New review of hydroxyethyl-starch-containing solutions for infusion started. 12/07/2013
The European Medicines Agency (EMA) has started a new review of hydroxyethyl-starch (HES)-containing solutions for infusion, following the suspension of the use of these medicines in the United Kingdom (UK) on 27 June 2013.
The EMA’s Pharmacovigilance Risk Assessment Committee (PRAC) had recommended in June 2013 that these medicines be suspended in the European Union (EU), following an assessment of available data which concluded that their benefits do not outweigh the risks of kidney injury and mortality. However, the process to implement the PRAC’s recommendation across the EU has not yet begun since a number of marketing-authorisation holders have exercised their legal right to request a re-examination of the recommendation.

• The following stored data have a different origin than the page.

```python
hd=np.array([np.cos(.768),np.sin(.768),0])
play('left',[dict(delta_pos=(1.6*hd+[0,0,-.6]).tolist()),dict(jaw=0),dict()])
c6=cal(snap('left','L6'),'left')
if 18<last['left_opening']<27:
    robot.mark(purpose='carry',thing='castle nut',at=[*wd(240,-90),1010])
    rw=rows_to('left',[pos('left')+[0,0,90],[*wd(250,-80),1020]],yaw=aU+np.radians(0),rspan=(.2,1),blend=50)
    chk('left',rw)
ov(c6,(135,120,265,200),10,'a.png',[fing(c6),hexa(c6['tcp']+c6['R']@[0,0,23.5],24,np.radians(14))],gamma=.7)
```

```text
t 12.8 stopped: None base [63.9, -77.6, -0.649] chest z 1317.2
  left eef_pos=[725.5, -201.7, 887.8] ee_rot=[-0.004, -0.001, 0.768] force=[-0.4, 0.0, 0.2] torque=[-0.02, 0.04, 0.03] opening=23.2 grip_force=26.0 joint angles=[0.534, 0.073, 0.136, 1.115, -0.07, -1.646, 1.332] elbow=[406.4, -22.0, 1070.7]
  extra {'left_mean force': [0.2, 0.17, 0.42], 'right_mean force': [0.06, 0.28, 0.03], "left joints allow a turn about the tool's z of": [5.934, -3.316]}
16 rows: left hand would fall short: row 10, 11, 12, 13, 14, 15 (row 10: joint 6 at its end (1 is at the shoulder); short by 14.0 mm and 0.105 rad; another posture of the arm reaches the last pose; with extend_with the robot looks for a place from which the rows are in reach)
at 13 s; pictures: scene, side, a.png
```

In the meantime, some Member States have taken action to suspend or limit the marketing or use of these medicines in their territories. In accordance with EU legislation, this type of action currently requires that a review procedure be carried out. Consequently, the UK has requested the PRAC to start this review procedure, which will run in parallel with the re-examination of the PRAC’s June 2013 recommendation.
The Agency invites all stakeholders (e.g. healthcare professionals, patients’ organisations, the general public) to submit data relevant to this procedure. Full details are available under the 'data submission' tab.

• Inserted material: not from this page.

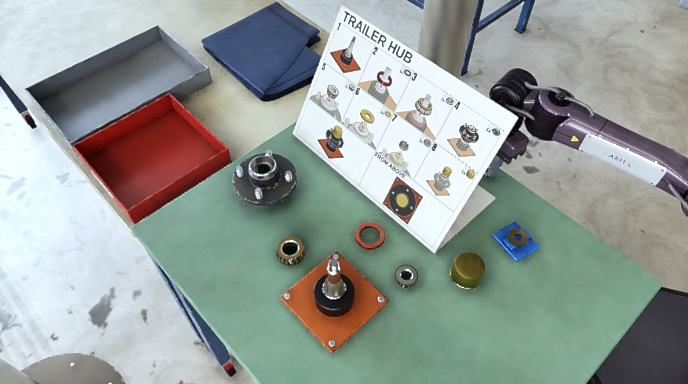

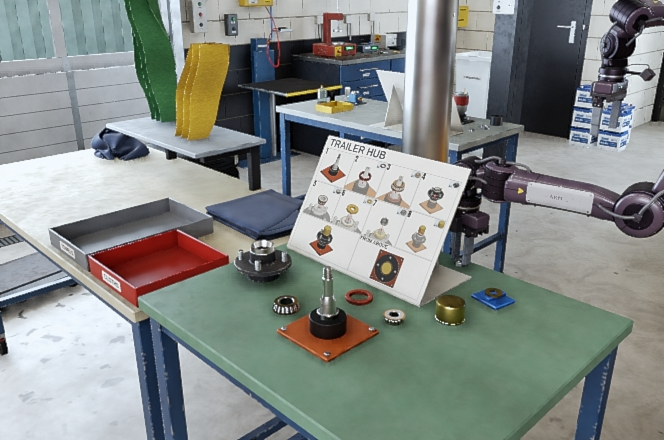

HES-containing solutions are volume expanders used to replace lost blood volume in hypovolaemia (low blood volume caused by dehydration or blood loss) and hypovolaemic shock (a steep fall in blood pressure caused by drop in blood volume). They are used in critically ill patients including patients with sepsis (bacterial infection of the blood), or burn or trauma injuries, or patients who are undergoing surgery. HES-containing solutions are given by infusion (drip) into a vein.
Infusion solutions containing HES belong to the class of colloids. There are two main types of volume expanders: crystalloids and colloids. Colloids contain large molecules such as starch, whereas crystalloids such as saline solutions contain smaller molecules. In the EU, HES-containing solutions for infusion have been approved via national procedures.
This review of HES solutions for infusion has been initiated at the request of the UK medicines agency, the Medicines and Healthcare Products Regulatory Agency (MHRA), under Article 107i of Directive 2001/83/EC, also known as the urgent Union procedure.
The review is being carried out by the Pharmacovigilance Risk Assessment Committee (PRAC), the committee responsible for the evaluation of safety issues for human medicines, which will make a set of recommendations. As these medicines are all authorised nationally, the PRAC recommendation will be forwarded to the Coordination Group for Mutual Recognition and Decentralised Procedures – Human (CMDh), which will adopt a final position. The CMDh is a regulatory body that represents the EU Member States, responsible for ensuring harmonised safety standards for medicines authorised via national procedures across the EU.
In June 2013, the PRAC adopted recommendations on HES solutions under Article 31 of Directive 2001/83/EC. A number of marketing-authorisation holders have requested a re-examination of these recommendations.